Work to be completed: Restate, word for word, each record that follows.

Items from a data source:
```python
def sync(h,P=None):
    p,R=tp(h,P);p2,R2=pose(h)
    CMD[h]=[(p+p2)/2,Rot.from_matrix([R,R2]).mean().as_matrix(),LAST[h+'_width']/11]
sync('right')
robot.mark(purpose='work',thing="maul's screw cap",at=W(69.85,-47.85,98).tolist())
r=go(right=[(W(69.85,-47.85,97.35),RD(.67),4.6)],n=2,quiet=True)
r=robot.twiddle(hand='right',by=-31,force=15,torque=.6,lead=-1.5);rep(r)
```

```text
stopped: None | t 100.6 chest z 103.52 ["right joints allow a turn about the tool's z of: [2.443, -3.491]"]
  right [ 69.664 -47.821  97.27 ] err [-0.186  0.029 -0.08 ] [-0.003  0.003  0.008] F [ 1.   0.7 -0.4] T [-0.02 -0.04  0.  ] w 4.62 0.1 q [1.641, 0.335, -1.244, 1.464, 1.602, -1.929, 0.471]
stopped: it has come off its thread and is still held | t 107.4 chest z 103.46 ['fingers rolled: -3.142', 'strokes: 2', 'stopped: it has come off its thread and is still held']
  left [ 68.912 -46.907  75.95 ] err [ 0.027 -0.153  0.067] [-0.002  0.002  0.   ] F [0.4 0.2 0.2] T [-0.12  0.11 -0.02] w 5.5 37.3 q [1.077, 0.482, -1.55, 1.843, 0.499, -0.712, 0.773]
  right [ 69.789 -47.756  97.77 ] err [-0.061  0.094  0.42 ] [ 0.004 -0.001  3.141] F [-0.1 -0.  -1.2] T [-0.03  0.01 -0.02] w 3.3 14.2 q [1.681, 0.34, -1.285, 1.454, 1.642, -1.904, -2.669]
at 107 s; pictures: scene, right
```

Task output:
```python
def sync(h,P=None):
    p,R=tp(h,P);p2,R2=pose(h)
    CMD[h]=[(p+p2)/2,Rot.from_matrix([R,R2]).mean().as_matrix(),LAST[h+'_width']/11]
sync('right')
robot.mark(purpose='work',thing="maul's screw cap",at=W(69.85,-47.85,98).tolist())
r=go(right=[(W(69.85,-47.85,97.35),RD(.67),4.6)],n=2,quiet=True)
r=robot.twiddle(hand='right',by=-31,force=15,torque=.6,lead=-1.5);rep(r)
```

```text
stopped: None | t 100.6 chest z 103.52 ["right joints allow a turn about the tool's z of: [2.443, -3.491]"]
  right [ 69.664 -47.821  97.27 ] err [-0.186  0.029 -0.08 ] [-0.003  0.003  0.008] F [ 1.   0.7 -0.4] T [-0.02 -0.04  0.  ] w 4.62 0.1 q [1.641, 0.335, -1.244, 1.464, 1.602, -1.929, 0.471]
stopped: it has come off its thread and is still held | t 107.4 chest z 103.46 ['fingers rolled: -3.142', 'strokes: 2', 'stopped: it has come off its thread and is still held']
  left [ 68.912 -46.907  75.95 ] err [ 0.027 -0.153  0.067] [-0.002  0.002  0.   ] F [0.4 0.2 0.2] T [-0.12  0.11 -0.02] w 5.5 37.3 q [1.077, 0.482, -1.55, 1.843, 0.499, -0.712, 0.773]
  right [ 69.789 -47.756  97.77 ] err [-0.061  0.094  0.42 ] [ 0.004 -0.001  3.141] F [-0.1 -0.  -1.2] T [-0.03  0.01 -0.02] w 3.3 14.2 q [1.681, 0.34, -1.285, 1.454, 1.642, -1.904, -2.669]
at 107 s; pictures: scene, right
```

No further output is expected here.